Tindakan Korupsi Terus Terjadi, Cegah Sejak Dini!

Ilustrasi korupsi: shutterstock

Indonesia adalah negara dengan banyak nilai-nilai (value): nilai-nilai Pancasila, nilai-nilai adat budaya, dan nilai-nilai karakter bangsa. Tidak kurang dari 18 nilai karakter bangsa yang harus ditanamkan kepada siswa atau anak didik. Kedelapan belas karakter tersebut adalah: relijius, jujur, toleransi, disiplin,kerja keras, kreatif, mandiri, demokratis, rasa ingin tahu, semangat kebangsaan, cinta tanah air, menghargai prestasi, bersahabat/komunikatif, cinta damai, gemar membaca, peduli lingkungan, peduli sosial, dan tanggung jawab. Betapa warga negara Indonesia akan menjadi manusia paripurna jika kedelapan belas nilai karakter bangsa itu dimiliki dan diterapkan.

Sebagai makhluk kita dibekali Tuhan dengan akal budi. Dengan akal budi kita dapat membedakan hal yang baik dan buruk. Akal budi manusia inilah menjadikan dirinya tergolong sebagai makhluk Tuhan yang sempurna. Tidak seperti makhluk bumi lainnya seperti hewan yang hanya diberi napsu tidak dibekali akal.

Hawa nafsu yang dimiliki manusia yang dikendalikan oleh akal budinya, menyebabkan manusia menjadi makhluk yang sempurna. Dengan adanya napsu, dunia sebagai wahana kekhalifahan manusia menjadi dinamis. Contoh misalnya, awalnya manusia hanya menutupi sebagian anggota tubuhnya dengan dedaunan atau kulit kayu. Keinginan untuk tampil lebih baik karena akal budinya menghendaki keindahan, ia menciptakan pakaian dengan bebagai bahan, corak, dan desain.
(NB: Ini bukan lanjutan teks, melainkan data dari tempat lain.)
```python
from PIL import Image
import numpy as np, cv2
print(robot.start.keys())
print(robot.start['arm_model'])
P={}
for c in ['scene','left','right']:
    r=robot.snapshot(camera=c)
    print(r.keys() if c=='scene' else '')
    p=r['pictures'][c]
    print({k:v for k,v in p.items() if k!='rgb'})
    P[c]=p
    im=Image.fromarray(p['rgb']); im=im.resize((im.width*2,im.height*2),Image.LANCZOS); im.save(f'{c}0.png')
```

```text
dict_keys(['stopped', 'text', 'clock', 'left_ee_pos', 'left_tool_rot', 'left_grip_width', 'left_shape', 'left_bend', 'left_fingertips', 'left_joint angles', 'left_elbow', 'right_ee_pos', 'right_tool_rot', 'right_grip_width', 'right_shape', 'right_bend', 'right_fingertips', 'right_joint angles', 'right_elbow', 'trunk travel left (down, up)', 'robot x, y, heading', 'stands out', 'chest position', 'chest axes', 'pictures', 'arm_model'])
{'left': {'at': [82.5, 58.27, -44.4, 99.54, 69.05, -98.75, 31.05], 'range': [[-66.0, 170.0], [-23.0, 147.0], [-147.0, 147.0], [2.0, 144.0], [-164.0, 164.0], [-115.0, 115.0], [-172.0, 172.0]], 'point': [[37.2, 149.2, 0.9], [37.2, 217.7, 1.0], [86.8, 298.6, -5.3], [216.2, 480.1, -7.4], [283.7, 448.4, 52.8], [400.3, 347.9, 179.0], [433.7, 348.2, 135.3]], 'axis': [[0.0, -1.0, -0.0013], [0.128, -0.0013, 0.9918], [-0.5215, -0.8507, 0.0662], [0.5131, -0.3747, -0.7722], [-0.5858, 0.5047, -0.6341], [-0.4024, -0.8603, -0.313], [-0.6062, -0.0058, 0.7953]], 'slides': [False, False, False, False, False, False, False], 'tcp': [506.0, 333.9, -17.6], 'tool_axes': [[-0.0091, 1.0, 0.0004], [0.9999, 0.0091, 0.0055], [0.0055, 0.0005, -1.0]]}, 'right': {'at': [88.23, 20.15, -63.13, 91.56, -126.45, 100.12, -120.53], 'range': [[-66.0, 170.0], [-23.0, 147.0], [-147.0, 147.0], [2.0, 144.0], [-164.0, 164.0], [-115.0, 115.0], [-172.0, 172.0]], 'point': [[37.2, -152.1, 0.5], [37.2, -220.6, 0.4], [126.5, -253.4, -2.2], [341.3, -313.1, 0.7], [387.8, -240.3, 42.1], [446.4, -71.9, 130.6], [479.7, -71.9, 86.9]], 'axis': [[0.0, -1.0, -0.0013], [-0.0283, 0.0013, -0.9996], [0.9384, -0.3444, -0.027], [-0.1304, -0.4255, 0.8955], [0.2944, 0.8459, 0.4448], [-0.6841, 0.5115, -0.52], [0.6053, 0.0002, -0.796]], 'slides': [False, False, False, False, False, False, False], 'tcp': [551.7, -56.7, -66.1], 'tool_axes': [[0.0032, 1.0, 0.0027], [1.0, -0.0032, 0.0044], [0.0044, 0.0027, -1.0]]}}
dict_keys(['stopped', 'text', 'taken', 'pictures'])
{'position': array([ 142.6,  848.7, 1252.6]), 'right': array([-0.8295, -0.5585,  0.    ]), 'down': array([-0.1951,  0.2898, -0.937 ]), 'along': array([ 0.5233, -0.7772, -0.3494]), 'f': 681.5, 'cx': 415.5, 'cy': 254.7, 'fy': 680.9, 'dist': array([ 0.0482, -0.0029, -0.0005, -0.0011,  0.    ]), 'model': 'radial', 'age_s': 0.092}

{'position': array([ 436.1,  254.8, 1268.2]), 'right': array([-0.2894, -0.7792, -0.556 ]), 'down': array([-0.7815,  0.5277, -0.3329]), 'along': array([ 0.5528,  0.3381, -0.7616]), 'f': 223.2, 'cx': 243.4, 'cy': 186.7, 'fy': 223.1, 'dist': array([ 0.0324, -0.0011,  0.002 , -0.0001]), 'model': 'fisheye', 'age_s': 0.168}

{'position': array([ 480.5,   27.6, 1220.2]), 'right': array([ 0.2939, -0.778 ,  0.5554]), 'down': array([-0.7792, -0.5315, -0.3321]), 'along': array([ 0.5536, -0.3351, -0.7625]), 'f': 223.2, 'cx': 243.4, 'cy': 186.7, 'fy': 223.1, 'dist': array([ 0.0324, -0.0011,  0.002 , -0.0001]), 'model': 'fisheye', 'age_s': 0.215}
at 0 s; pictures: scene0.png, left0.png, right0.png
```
Demikian juga untuk hal-hal lainnya.

Tindakan Korupsi dan Budaya Permisif

Selain nafsu dengan kecenderungan baik atau positif, hawa nafsu juga mudah dibelokkan ke arah negatif. Satu di antaranya adalah nafsu untuk tidak mau rugi atau ingin mendapat keuntungan. Salah? Tidak juga. Jika ia memerolehnya dengan wajar dan menerimanya dengan wajar. Namun manusia juga berpotensi memiliki sifat serakah. Serakah adalah sikap selalu hendak memiliki lebih dari yang dimiliki. Keinginan memiliki sesuatu lebih dari yang dimiliki melalui jalan yang tidak sah, itulah koprupsi.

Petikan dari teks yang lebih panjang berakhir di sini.